I had the good fortune last week to join a gathering of the Explorers’ Club at the great David Rumsey Map Center, a famous collection housed since 2016 in the Green Library at Stanford University. Laid out for our enjoyment were precious original maps from the 18th century West Coast exploring voyages of Vancouver, La Pérouse, Cook and more; maps from the 19th century Western surveys of Fremont, King, Powell and more; and two monuments of geologic mapping: William Smith’s 1815 map of England and Wales, and an edition of William Maclure’s 1809 map of the United States. I couldn’t resist a phone pic of that one.
It’s hard to overstate how much effort it took to make this map, crude as it is. Geology was in a crude state at the time — Maclure distinguished only four classes of rocks, using the Neptunist scheme of Werner — and the territory of America could only be surveyed laboriously by foot, horseback, boat or coach. But this is how it began.
The 1815 Smith map, widely known as “the map that changed the world,” recently had a well-celebrated bicentennial, and strata-smith.com is where to get deeply into it. It was a rare privilege to take it in with my own eyes.
Another item that impressed me was a heavy lump of dark stuff encased in a silver box, engraved with the owner’s name in 1791. It was a genuine working lodestone.
A lodestone is a naturally magnetized piece of the mineral magnetite.
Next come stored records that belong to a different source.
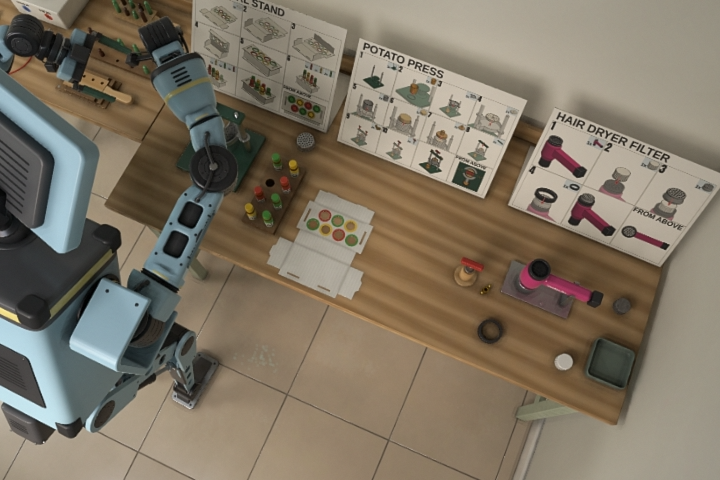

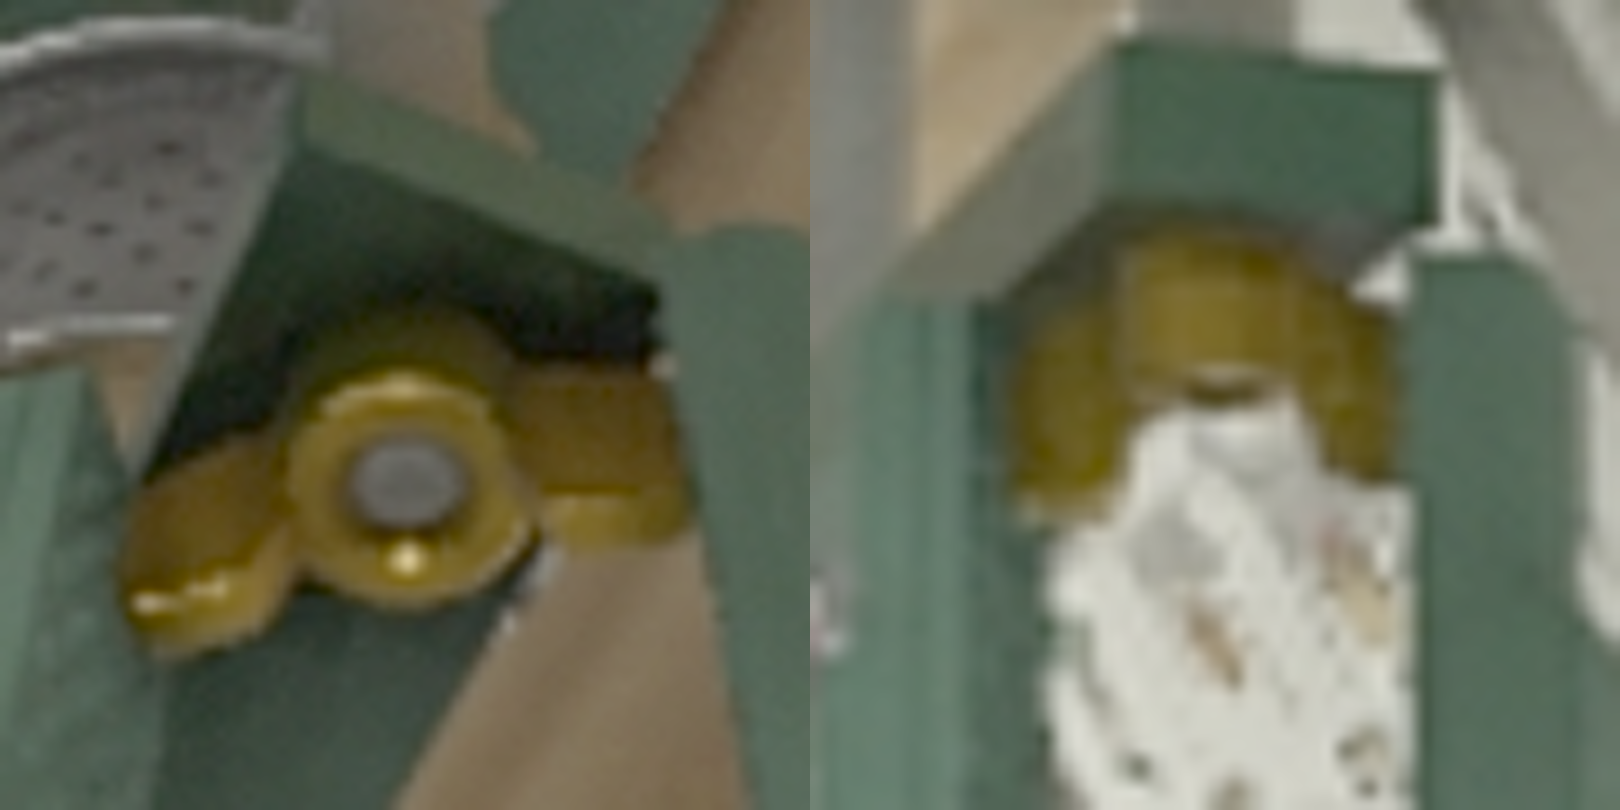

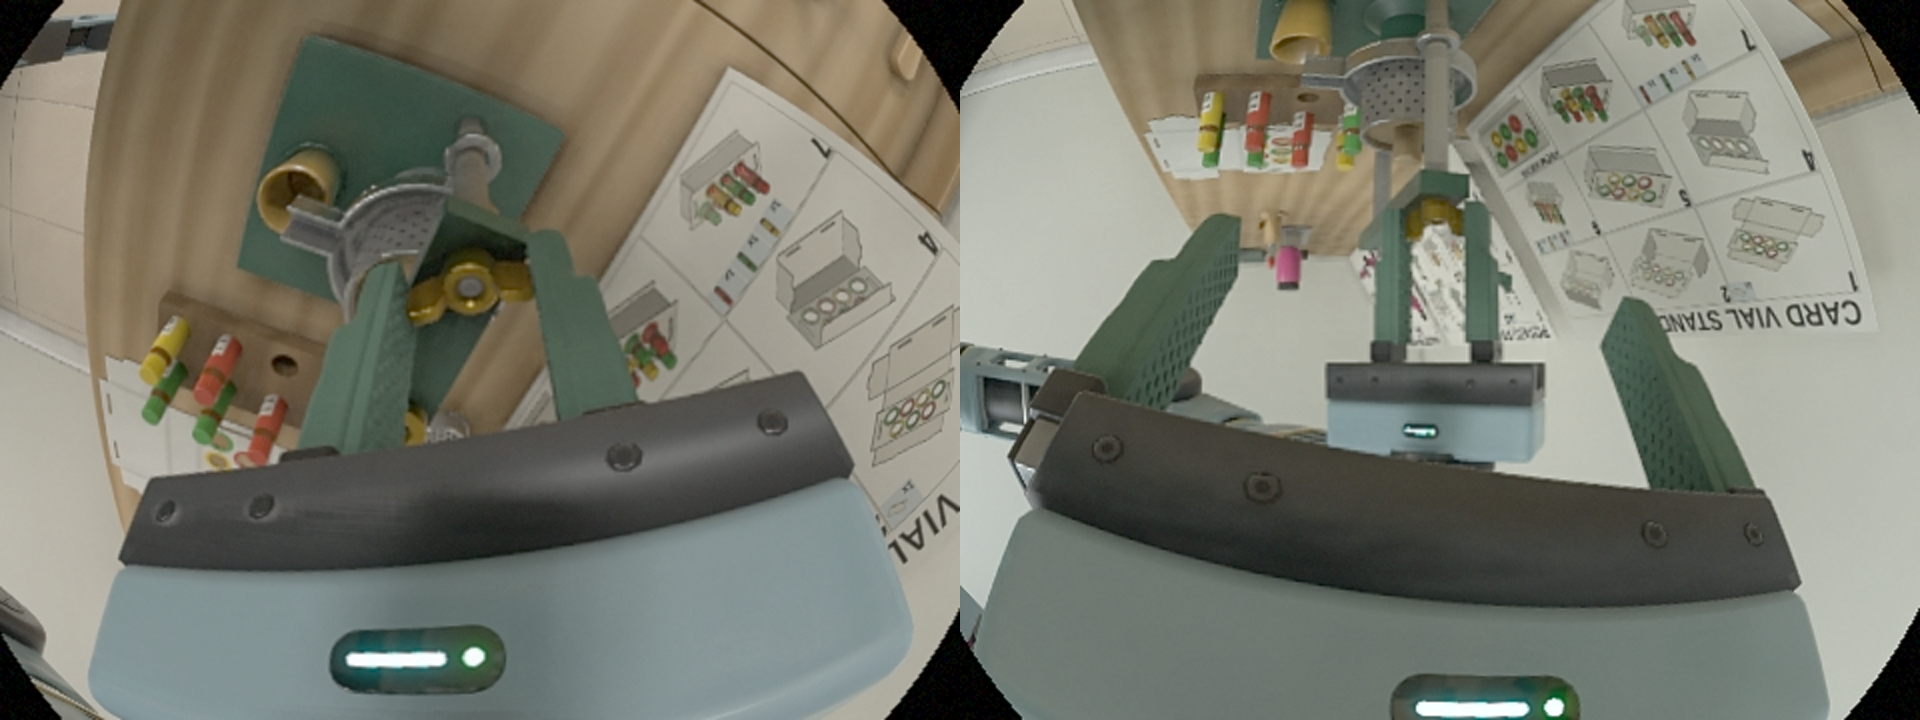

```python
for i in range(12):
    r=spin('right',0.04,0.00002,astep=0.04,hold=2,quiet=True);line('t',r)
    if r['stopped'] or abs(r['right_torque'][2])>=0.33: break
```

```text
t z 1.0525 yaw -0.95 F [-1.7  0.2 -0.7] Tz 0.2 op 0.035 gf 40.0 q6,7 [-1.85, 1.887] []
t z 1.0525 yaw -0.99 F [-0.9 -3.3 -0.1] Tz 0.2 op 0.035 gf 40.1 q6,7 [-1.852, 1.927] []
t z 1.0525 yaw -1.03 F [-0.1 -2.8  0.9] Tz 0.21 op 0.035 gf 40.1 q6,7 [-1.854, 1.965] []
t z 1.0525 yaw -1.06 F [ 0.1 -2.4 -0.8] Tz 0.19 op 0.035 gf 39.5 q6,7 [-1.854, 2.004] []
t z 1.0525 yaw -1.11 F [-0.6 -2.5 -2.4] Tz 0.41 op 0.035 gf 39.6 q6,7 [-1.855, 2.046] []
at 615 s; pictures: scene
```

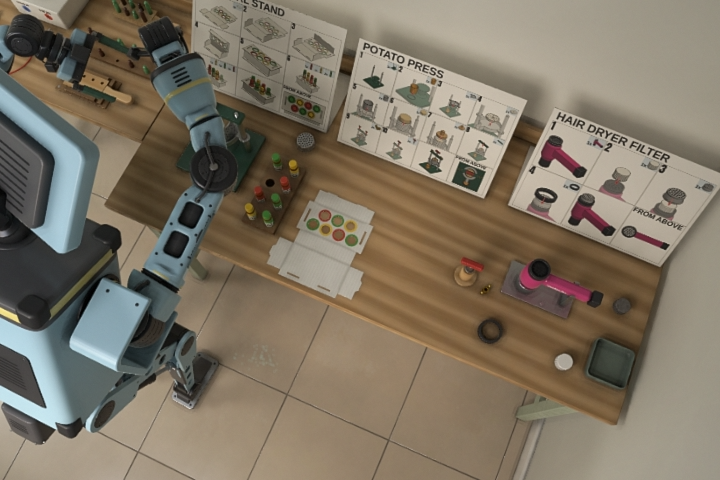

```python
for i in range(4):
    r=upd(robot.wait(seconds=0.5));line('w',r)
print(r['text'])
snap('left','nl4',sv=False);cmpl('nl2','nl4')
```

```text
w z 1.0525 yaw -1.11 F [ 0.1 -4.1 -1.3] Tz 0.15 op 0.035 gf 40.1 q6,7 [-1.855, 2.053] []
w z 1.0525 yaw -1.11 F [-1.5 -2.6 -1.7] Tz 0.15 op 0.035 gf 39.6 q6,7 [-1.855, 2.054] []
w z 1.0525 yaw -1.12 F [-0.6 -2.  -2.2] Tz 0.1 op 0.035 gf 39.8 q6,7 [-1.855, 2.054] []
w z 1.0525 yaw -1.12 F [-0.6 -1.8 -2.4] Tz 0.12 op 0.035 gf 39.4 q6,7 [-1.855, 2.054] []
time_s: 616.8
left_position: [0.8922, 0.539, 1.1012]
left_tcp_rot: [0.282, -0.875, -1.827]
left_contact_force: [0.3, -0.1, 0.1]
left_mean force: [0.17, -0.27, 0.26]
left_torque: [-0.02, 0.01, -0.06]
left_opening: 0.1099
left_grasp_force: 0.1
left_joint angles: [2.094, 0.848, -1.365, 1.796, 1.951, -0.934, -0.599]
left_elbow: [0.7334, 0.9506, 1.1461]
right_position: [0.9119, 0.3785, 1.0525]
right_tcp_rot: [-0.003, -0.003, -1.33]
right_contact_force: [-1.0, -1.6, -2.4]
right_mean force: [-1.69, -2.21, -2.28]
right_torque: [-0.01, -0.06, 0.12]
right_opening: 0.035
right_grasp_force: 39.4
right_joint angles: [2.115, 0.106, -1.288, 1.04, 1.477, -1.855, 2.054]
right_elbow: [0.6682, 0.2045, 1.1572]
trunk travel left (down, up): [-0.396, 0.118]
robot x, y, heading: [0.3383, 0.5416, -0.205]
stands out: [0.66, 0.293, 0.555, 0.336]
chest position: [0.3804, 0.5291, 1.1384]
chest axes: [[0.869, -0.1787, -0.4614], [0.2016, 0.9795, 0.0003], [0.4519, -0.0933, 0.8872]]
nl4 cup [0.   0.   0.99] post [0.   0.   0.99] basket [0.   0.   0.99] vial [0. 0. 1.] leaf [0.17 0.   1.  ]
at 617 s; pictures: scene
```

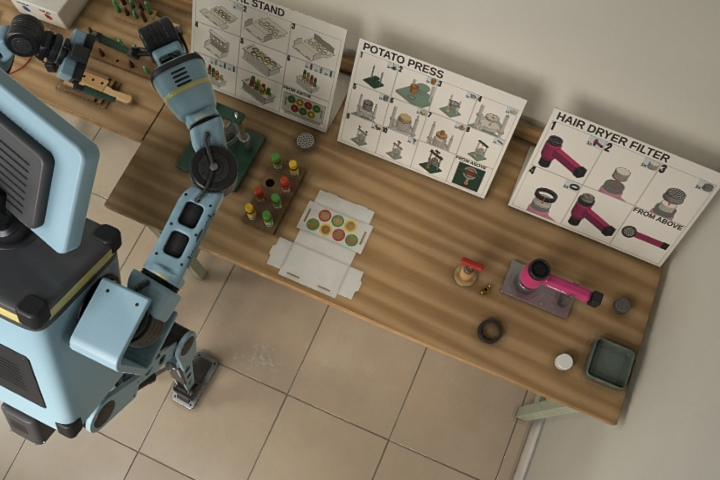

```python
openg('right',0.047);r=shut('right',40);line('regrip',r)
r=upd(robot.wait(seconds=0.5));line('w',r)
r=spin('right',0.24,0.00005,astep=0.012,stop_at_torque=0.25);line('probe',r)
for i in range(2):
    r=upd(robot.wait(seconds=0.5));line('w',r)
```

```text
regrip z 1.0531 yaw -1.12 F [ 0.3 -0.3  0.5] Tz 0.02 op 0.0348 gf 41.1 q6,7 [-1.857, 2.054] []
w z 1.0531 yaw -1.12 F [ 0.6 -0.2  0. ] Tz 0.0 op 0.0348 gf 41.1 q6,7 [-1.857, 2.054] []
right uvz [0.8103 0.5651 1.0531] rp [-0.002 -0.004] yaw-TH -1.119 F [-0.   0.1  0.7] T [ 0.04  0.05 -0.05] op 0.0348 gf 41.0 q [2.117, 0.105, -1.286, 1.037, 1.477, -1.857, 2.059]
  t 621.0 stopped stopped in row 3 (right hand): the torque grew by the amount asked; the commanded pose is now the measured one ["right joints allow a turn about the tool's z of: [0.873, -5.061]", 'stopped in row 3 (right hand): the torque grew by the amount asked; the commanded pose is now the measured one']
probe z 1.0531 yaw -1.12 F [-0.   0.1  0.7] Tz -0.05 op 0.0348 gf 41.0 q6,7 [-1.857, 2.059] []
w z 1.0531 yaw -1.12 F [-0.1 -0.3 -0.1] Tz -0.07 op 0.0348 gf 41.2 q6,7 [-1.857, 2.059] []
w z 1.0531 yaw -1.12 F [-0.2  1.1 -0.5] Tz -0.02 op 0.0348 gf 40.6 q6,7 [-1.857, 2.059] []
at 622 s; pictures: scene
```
Not every piece of magnetite actually acts like a magnet, although of course a magnet will attract it strongly. It has to have a certain amount of impurities that, in effect, lock down its magnetization in a persistent state. It also appears to need its magnetization to be “set” by the strong field of a lightning bolt.
Lodestones were the first compasses. Mariners first learned to navigate with them around 1200. Later it was learned that you could magnetize ordinary iron by stroking it with a lodestone, although this was not permanent. Iron compass needles had to touched up periodically, and that was what this lodestone was for. A ship’s captain might keep one as a backup, but they’ve always been rare and expensive.
Not until the 1700s were truly permanent compass needles made using steel, and not until we mastered electricity did we no longer need lodestones. I have this magnetite specimen, about a thumbtip’s size, that acts as a magnet. I hesitate to call it a lodestone because nowadays you could make one by just zapping it.
I was touched by these artifacts from a time when science was closely tied to artisanship, when everything was done by hand. Today, geologizing still benefits from the human hands and senses in ways that, say, physics and chemistry have long left behind.